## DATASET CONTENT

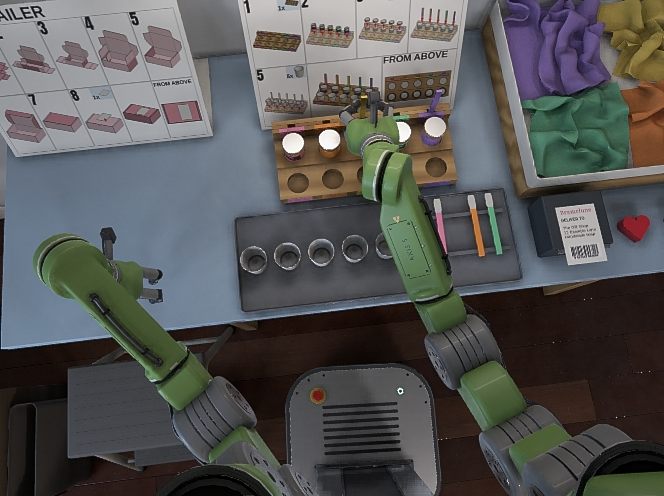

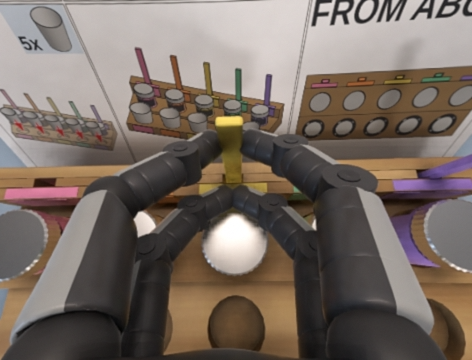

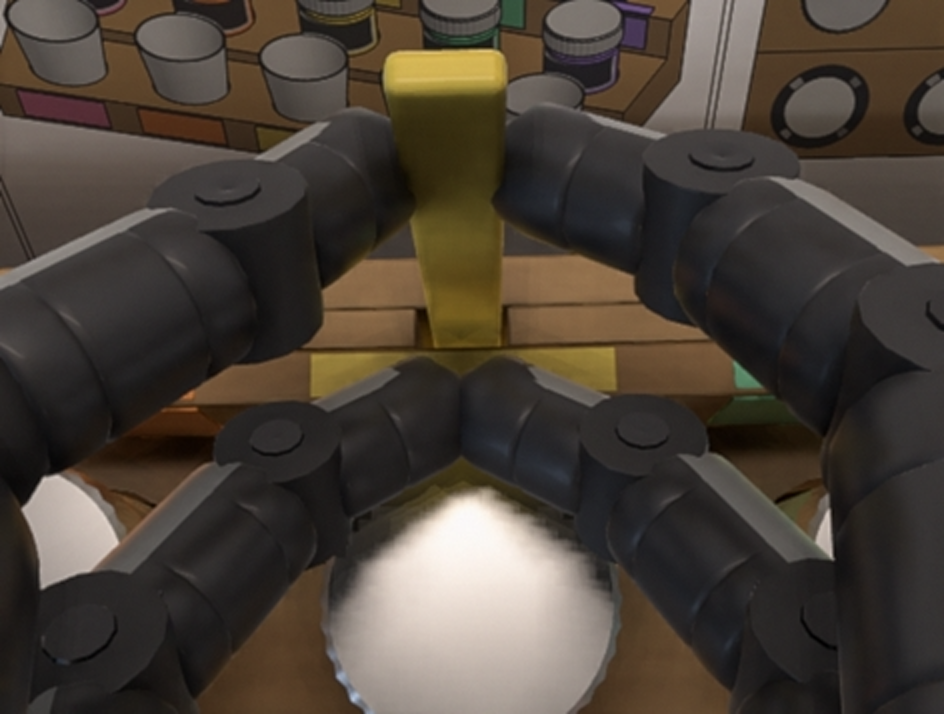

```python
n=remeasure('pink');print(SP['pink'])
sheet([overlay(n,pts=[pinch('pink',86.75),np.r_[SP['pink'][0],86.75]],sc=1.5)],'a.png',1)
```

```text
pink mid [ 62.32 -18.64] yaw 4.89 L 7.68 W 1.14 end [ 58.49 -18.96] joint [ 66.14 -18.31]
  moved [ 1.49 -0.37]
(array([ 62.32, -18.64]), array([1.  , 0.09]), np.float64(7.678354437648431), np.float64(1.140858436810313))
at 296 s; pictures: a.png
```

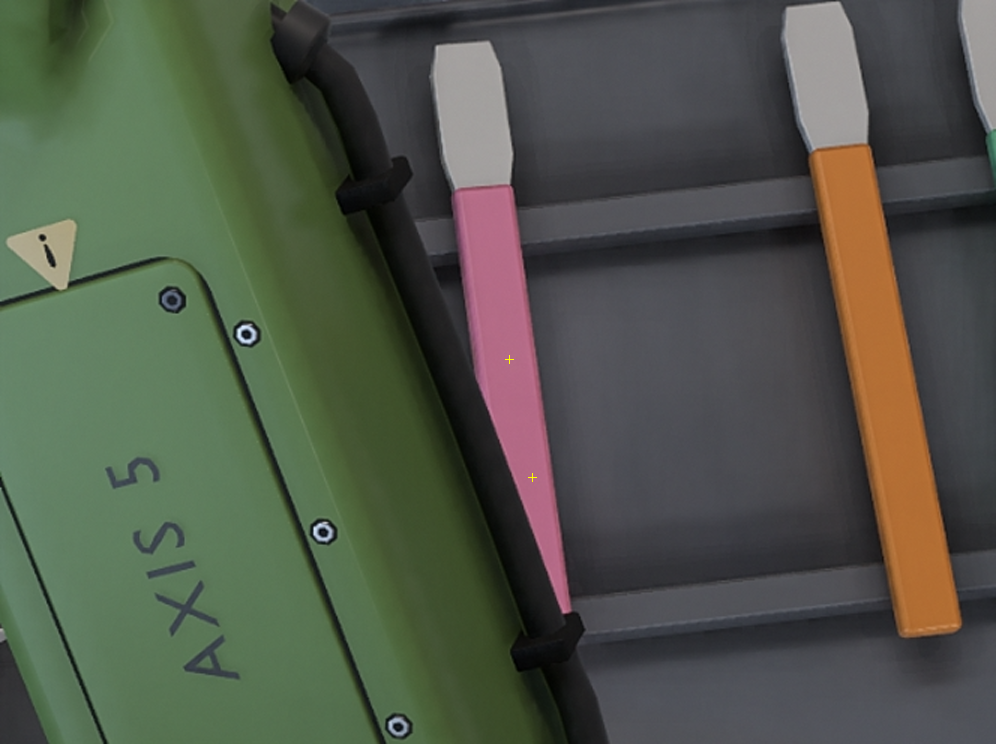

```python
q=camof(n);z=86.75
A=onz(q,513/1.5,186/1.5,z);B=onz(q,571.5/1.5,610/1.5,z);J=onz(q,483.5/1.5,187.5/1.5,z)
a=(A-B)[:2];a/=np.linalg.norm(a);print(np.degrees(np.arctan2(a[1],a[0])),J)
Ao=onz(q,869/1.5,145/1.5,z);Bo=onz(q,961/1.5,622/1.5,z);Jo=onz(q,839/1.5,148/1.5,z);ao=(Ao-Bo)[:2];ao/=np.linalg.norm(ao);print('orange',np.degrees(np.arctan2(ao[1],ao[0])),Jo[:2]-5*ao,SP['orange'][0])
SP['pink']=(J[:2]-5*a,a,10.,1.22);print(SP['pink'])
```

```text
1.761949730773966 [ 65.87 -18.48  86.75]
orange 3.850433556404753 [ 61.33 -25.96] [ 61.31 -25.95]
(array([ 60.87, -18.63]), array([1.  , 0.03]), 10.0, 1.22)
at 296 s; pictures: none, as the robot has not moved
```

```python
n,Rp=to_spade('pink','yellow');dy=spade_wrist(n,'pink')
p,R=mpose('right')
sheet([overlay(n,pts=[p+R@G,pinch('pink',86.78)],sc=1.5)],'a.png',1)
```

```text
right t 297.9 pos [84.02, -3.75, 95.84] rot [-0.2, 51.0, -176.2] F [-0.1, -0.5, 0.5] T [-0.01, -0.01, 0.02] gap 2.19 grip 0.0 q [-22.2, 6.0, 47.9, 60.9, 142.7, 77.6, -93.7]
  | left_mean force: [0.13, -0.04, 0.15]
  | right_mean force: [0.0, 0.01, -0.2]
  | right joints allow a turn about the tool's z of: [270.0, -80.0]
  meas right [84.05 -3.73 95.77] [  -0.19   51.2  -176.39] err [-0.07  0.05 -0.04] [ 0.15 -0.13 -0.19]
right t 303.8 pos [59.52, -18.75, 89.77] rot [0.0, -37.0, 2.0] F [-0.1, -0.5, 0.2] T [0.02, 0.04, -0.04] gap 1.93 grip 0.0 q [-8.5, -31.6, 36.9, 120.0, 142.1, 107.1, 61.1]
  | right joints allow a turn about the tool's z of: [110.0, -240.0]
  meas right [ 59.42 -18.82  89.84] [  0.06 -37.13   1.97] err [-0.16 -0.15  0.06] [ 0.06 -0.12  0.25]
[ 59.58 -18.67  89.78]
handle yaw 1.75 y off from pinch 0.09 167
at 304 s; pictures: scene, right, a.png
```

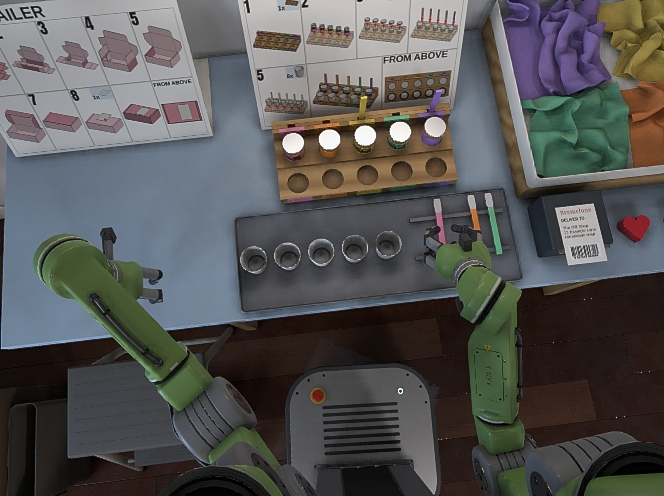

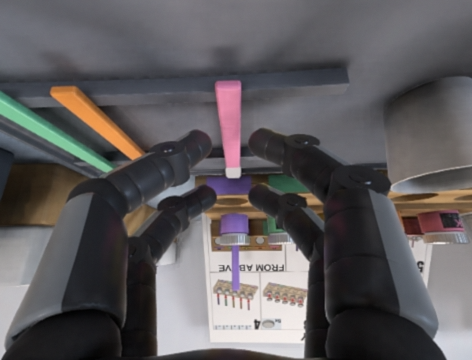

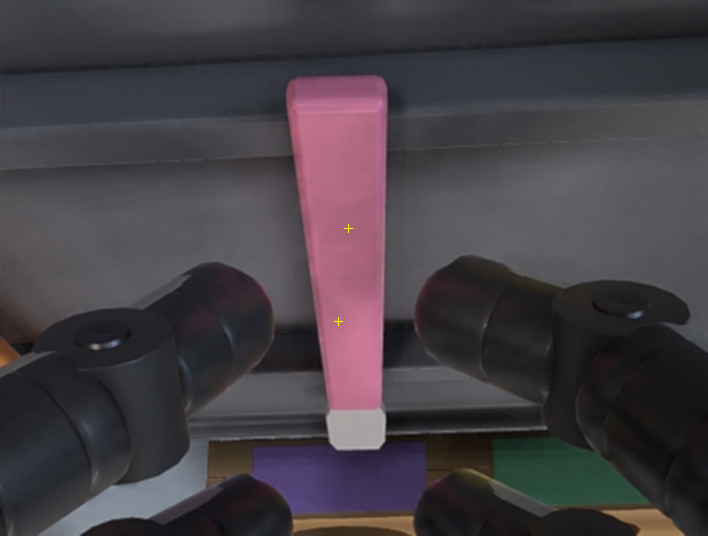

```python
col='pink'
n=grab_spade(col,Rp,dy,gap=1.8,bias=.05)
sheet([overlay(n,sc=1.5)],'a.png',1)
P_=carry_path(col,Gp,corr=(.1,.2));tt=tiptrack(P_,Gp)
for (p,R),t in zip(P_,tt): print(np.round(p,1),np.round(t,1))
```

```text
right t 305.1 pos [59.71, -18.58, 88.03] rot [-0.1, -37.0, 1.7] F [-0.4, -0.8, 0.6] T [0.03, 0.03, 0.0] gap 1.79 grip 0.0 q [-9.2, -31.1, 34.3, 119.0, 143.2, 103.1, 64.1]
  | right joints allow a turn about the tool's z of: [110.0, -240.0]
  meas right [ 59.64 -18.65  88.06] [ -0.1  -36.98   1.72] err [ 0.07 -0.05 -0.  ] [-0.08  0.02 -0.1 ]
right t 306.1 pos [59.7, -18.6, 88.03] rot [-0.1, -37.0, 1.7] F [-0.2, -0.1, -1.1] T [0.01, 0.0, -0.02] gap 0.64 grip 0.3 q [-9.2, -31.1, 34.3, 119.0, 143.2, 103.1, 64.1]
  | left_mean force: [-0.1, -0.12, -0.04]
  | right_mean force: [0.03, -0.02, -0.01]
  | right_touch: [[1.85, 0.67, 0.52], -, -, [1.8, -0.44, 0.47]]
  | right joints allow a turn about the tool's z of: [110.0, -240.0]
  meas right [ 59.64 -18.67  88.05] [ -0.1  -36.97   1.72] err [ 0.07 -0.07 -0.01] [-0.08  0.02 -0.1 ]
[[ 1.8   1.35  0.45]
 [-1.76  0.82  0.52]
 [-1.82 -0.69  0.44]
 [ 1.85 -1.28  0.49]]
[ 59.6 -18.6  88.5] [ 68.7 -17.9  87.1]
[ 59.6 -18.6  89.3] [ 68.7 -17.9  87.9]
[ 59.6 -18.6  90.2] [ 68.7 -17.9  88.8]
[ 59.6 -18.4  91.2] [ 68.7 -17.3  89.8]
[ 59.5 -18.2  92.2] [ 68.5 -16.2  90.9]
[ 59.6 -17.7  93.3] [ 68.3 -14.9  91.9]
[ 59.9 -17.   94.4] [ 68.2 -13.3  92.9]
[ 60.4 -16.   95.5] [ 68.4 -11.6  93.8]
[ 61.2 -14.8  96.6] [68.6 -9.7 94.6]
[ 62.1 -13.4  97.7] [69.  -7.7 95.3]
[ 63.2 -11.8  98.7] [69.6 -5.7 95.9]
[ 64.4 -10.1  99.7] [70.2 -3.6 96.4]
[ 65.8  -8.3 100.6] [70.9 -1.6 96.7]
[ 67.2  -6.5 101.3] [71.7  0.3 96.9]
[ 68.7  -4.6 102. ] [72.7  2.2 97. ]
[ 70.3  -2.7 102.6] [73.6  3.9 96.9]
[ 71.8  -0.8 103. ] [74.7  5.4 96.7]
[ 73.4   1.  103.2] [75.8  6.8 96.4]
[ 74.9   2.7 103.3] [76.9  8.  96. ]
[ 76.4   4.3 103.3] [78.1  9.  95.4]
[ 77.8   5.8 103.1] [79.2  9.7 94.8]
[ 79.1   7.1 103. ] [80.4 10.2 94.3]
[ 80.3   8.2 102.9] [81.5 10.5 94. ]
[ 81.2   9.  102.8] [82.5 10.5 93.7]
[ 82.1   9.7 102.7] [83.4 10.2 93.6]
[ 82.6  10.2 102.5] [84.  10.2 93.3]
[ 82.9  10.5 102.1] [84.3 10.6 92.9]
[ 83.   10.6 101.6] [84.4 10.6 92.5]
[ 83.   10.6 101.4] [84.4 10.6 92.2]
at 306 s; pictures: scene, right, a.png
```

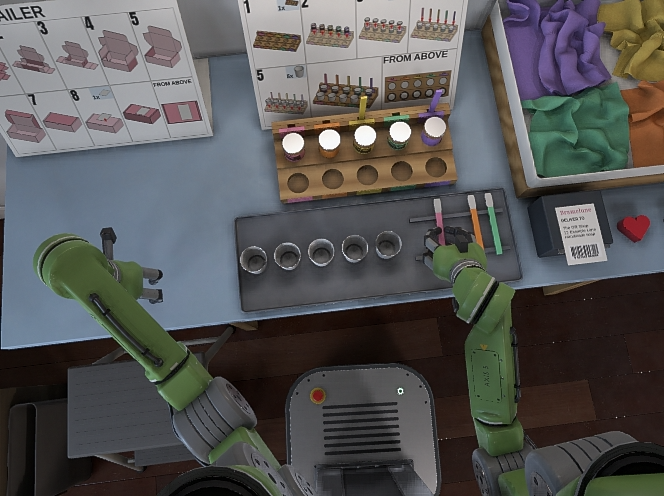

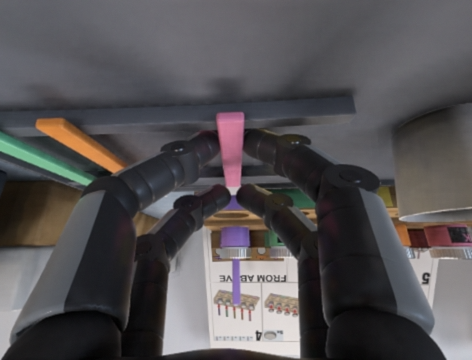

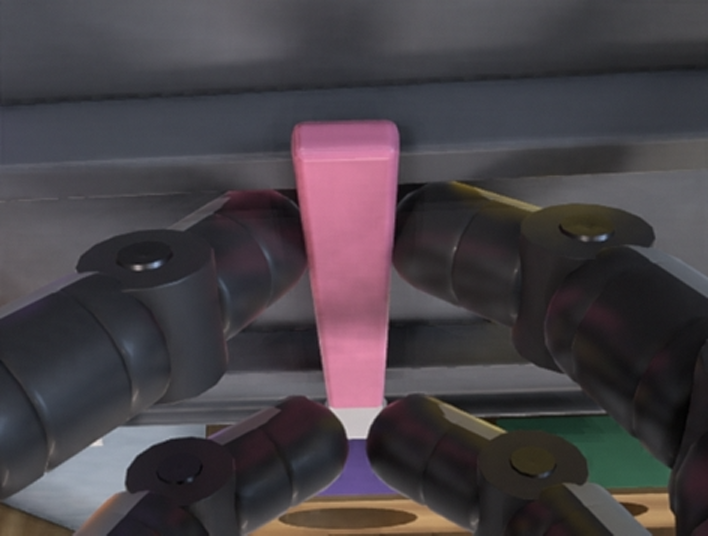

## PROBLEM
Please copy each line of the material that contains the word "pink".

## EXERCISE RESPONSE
n=remeasure('pink');print(SP['pink'])
sheet([overlay(n,pts=[pinch('pink',86.75),np.r_[SP['pink'][0],86.75]],sc=1.5)],'a.png',1)
pink mid [ 62.32 -18.64] yaw 4.89 L 7.68 W 1.14 end [ 58.49 -18.96] joint [ 66.14 -18.31]
SP['pink']=(J[:2]-5*a,a,10.,1.22);print(SP['pink'])
n,Rp=to_spade('pink','yellow');dy=spade_wrist(n,'pink')
sheet([overlay(n,pts=[p+R@G,pinch('pink',86.78)],sc=1.5)],'a.png',1)
col='pink'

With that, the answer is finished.